Rather sidestepped the question of what should happen to the evening news in the expected makeover. "Not my call," he said. And he said he hadn't been asked, either.
"I gave it everything I had, I didn't hold anything back. I did the best newscast we were capable of doing," Rather said.
Nevins, who almost single-handedly has kept the art of the independent documentary on television, said the HBO documentaries show real life and do it with as little damage to the subjects as possible. She said the producers and directors "respect mostly the people on the other side of the camera."
Nevins said she didn't shy away from such R-rated topics as "G-String Divas" and "Taxicab Confessions" but noted that sex and passion have been topics of literature since Chaucer's day. "The most R-rated is a body bag, not a naked body," Nevins said.
When did we start talking about the Democrat Party and Joe Biden?
I knew Oswald wasn't in it alone.
In the 70's, Doonesbury used to make fun of Rather as being the "gossip" monger on CBS. A long series of cartoons showed him being on a panel discussion on celebrity jounalism with Rona Barrett, and being mocked as the airhead he is. Funny how Trudeau never continued on this subject.
While I am on this rant, maybe the reason newsrooms can't afford the "hard hitting journalism" they supposedly used to offer might be the $10 million a year they pay to idiots like Rather, Couric, Jennings or Brokaw.
What kind of tacky people would give Dan Rather an award after what he did?
Somewhere in the article, Rather was proud of how the media was "willing to speak truth to power" during Katrina. The Freepers who exposed Dan's fraudulence should be proud that they spoke truth to the old media's power.
Good, we are making a difference! I hope they can't sleep at night.
No go back under the rock that you retired to, Dan!
Rather and his ilk have been lying, sensationalizing, twisting the truth, and generally misleading the public for four decades to advance their socialist agenda. Thank God for the information highway.
Precisely!
This isn't actually posted as "news" is it? :-)
What Dan's upset about is the biased left thats dominated the MSM loss of power.
Before the internet became a popular source for news and outlets like fox news came around, the left completely dominated the news. The far-left would argue with the moderate left and that was their idea of biased news reporting.
What Dan is crying about is all about loss of power.

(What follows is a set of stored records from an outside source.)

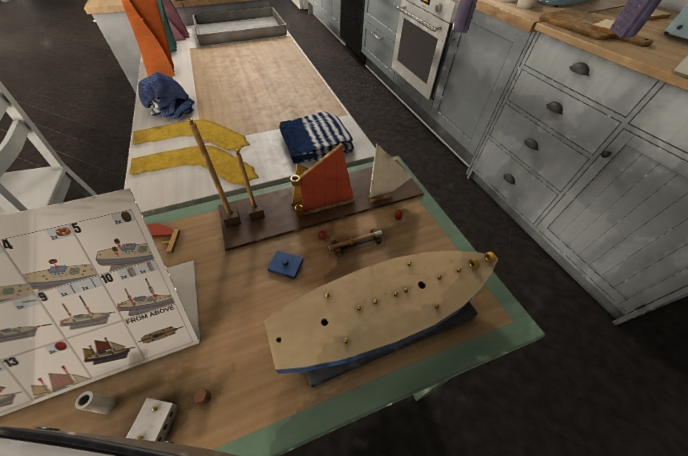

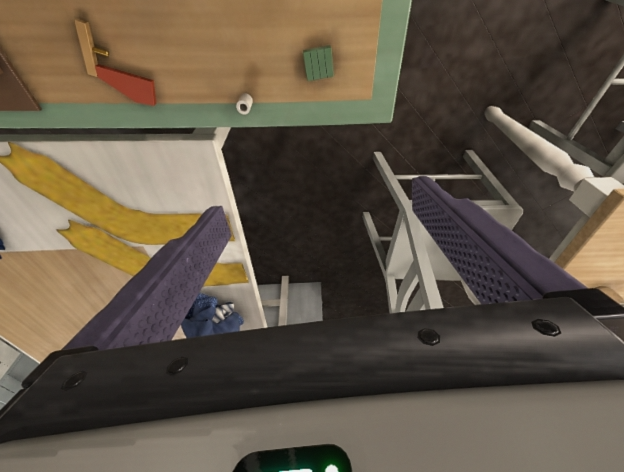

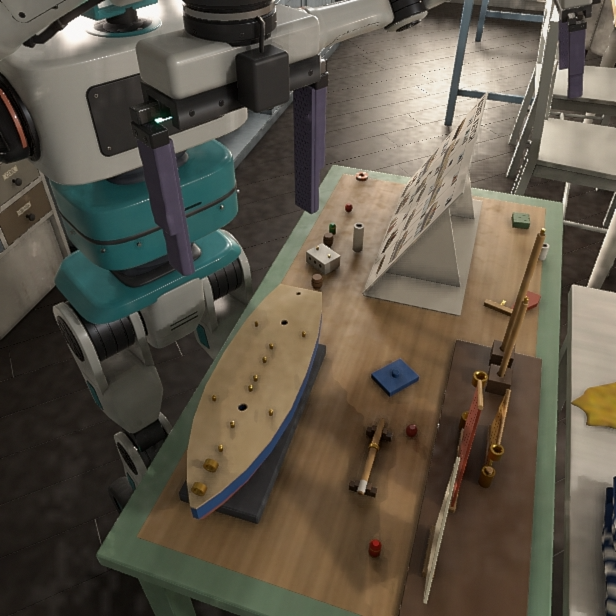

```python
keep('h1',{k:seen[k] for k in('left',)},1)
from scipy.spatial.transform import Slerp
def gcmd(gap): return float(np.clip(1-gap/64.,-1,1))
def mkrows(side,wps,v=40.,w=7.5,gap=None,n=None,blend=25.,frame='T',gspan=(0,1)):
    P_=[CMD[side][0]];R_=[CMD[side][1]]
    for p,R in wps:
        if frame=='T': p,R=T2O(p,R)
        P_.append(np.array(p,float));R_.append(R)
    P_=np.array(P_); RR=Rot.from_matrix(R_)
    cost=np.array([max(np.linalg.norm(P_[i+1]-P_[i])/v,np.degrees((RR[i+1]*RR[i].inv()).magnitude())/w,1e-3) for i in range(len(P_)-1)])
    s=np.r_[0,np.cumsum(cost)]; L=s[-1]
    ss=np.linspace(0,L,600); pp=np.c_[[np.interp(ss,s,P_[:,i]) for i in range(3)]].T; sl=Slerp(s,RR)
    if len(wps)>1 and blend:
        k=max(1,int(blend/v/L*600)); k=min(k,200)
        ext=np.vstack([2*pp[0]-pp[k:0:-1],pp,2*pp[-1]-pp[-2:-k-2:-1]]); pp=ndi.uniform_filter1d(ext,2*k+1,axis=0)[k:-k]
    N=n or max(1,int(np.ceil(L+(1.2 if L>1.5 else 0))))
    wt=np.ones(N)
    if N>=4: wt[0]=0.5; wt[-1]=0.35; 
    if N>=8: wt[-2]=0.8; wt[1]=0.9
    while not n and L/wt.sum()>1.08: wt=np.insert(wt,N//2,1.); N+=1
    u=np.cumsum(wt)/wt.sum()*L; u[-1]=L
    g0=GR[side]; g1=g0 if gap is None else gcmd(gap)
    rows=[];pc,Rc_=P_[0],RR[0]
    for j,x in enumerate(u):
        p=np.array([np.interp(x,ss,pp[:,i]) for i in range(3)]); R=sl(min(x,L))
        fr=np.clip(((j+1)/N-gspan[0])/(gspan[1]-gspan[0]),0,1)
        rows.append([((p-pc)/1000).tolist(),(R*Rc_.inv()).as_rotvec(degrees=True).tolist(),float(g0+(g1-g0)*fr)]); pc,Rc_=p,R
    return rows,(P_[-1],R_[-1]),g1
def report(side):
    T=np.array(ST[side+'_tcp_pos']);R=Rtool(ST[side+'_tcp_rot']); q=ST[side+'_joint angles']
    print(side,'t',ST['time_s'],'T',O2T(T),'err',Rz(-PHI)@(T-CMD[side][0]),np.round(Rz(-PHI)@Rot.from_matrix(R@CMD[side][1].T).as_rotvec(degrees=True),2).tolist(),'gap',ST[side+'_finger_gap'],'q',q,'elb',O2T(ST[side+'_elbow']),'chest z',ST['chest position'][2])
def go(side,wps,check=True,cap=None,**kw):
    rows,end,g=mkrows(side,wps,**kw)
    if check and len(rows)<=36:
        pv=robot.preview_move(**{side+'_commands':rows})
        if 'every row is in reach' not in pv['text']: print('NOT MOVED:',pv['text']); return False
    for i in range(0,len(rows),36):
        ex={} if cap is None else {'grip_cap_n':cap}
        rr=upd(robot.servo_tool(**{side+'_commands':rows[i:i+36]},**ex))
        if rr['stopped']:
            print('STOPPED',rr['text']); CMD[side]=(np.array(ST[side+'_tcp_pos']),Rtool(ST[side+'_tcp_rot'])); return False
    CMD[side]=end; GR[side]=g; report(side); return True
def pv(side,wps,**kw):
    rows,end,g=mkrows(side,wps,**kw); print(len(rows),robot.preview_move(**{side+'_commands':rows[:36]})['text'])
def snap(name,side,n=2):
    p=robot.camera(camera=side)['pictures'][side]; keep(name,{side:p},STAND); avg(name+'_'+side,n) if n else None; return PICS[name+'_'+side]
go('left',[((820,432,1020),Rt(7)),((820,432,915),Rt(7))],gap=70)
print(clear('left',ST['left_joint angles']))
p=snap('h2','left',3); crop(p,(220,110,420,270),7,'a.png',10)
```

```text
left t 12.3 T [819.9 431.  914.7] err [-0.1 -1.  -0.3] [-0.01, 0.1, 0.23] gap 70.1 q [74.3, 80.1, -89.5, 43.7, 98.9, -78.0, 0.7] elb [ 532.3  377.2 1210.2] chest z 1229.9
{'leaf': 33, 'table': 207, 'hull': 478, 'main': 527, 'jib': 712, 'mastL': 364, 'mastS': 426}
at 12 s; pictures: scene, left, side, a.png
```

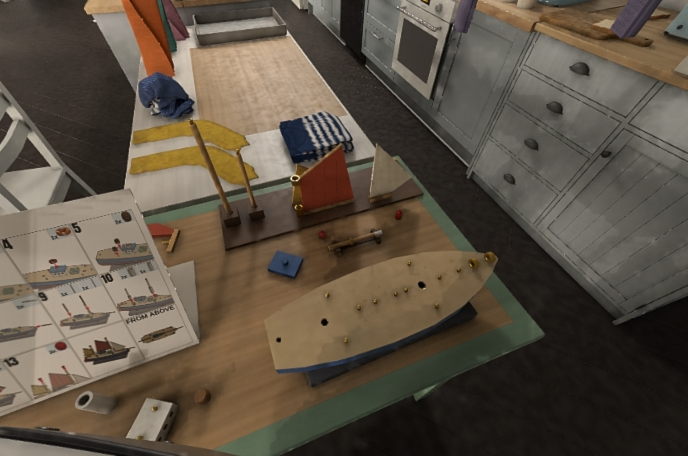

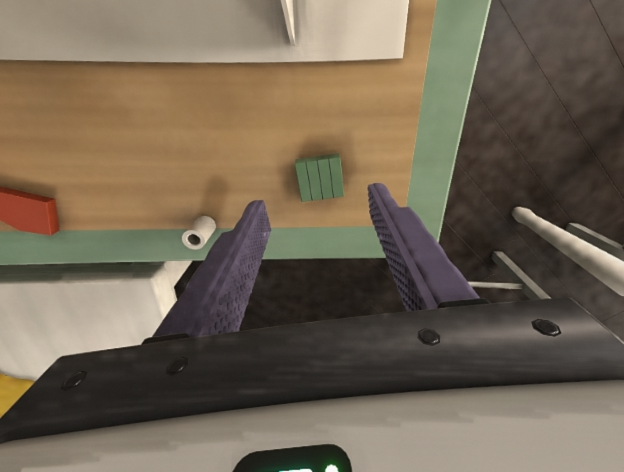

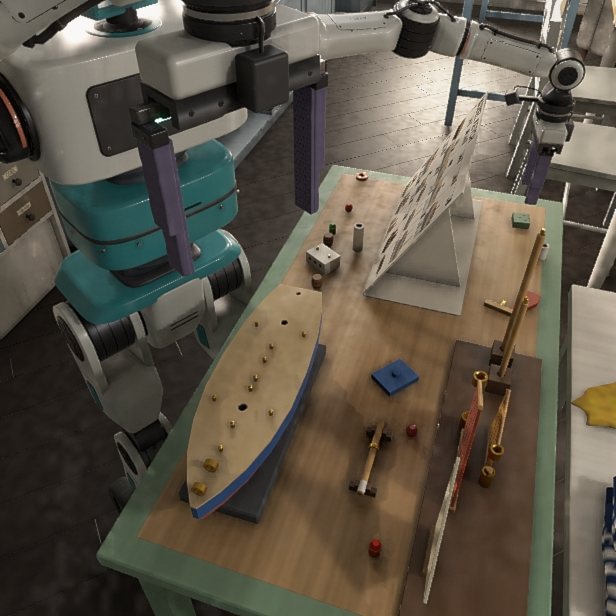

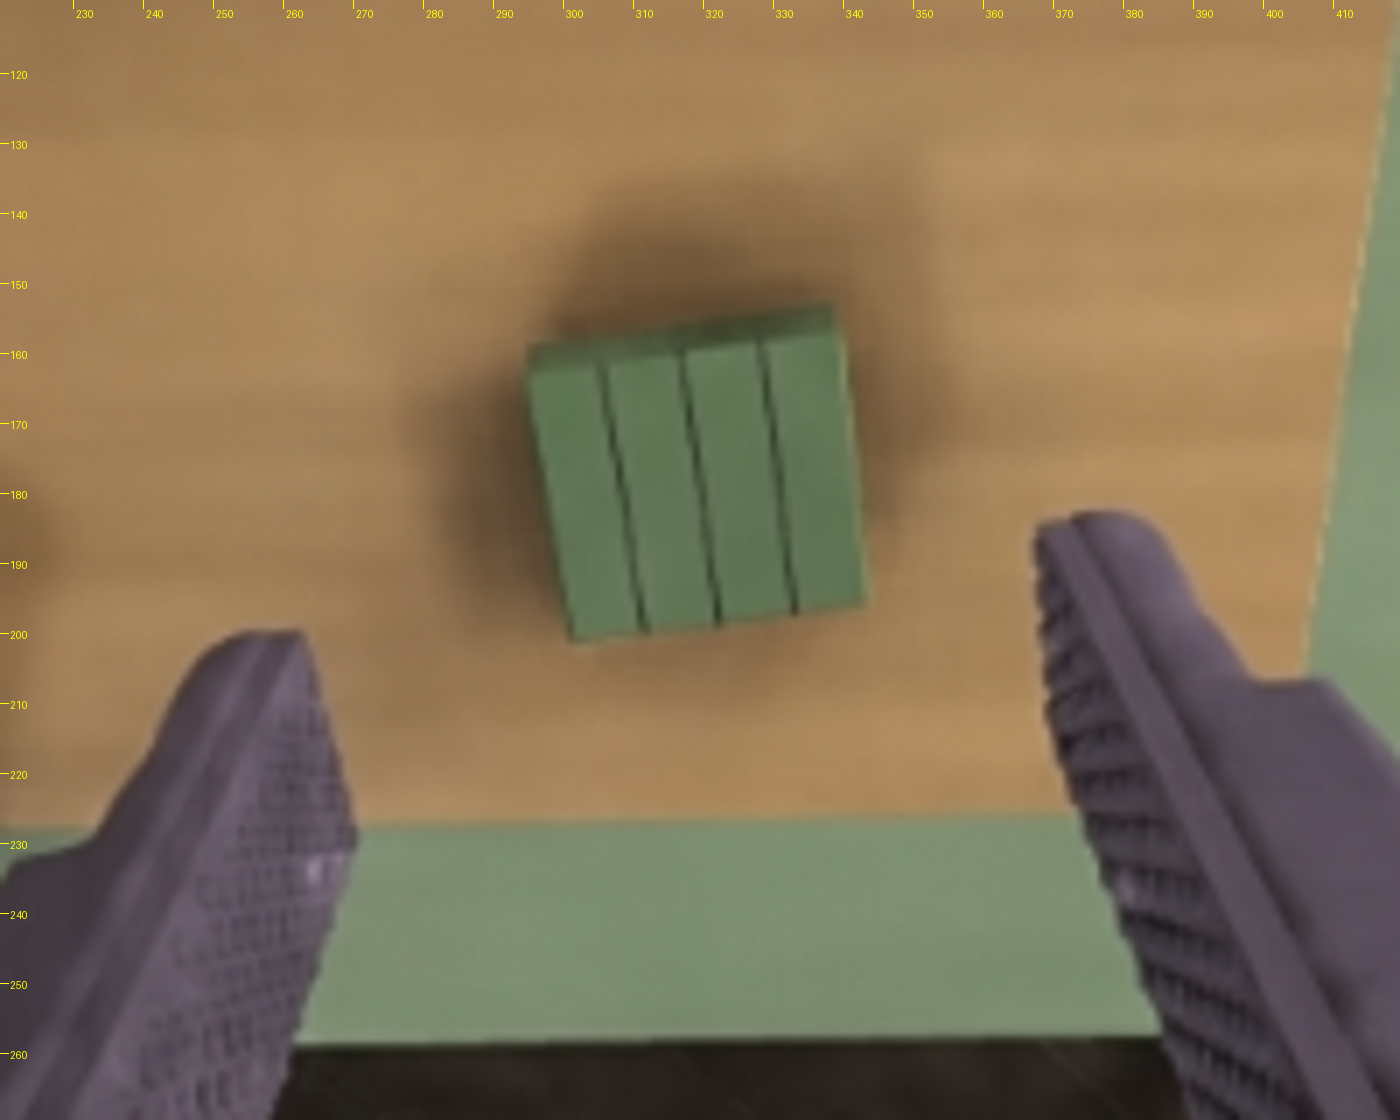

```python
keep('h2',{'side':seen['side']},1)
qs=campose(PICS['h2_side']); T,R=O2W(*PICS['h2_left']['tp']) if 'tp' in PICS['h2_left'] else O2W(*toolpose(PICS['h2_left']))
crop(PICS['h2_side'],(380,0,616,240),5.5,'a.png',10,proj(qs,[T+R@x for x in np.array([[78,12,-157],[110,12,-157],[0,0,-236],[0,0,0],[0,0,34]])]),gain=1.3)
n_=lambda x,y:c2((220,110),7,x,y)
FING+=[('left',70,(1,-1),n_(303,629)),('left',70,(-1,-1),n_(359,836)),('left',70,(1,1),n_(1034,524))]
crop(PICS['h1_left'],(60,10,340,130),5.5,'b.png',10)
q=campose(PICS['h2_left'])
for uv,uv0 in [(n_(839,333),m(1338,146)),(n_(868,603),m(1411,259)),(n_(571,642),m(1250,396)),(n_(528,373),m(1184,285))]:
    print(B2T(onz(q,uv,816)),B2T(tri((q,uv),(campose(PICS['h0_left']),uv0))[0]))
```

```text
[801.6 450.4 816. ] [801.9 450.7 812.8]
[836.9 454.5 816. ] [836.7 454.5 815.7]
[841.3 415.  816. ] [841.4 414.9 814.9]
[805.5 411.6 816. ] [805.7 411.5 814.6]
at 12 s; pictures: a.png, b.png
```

"Who else is a huge AH and a complete moron and gets paid so well for their fictional reporting? That's Incredible!"
Michael Moore?
"If you made a movie about (evolutionary biologist Charles) Darwin now, it would be revolutionary," Nevins said. "If we did a documentary on Darwin, I'd get a thousand hate e-mails."
Yeah, the documentarians are sure living in fear. OMG, I might get some hate mail. I would love to see a documentary about communist symphatizers in Hollywood in the 30's and 40's who supported the Ribbentrop/Molotov treaty. Let's see if that would win any awards.
Code words for "I am a marxist."
Just like the farewell TV special that Dan had to host himself because his bosses wouldn't be seen in the same area code as Dan and they couldn't make anybody else show up. Dan thinks he's a martyr, most of America knows he's a friggin' idiot.
It's Bill Burkett! The unimpeachable source himself!
Or at least he's close enough to being Bill Burkett to meet CBS's standards.
I haven't left yet........
Thanks for the good wishes - I really dread the PT sessions.
NOW - I am outta here!!!
Yep! Dan Rather spent 40 years whoring himself for CBS. He fits right in with Nevins other pay-television ventures.
No, they were spinning propaganda. But the power of the truth will take them down, just like it took you down, you whiny socialist.
P.S. Who kissed better, Saddam or Fidel?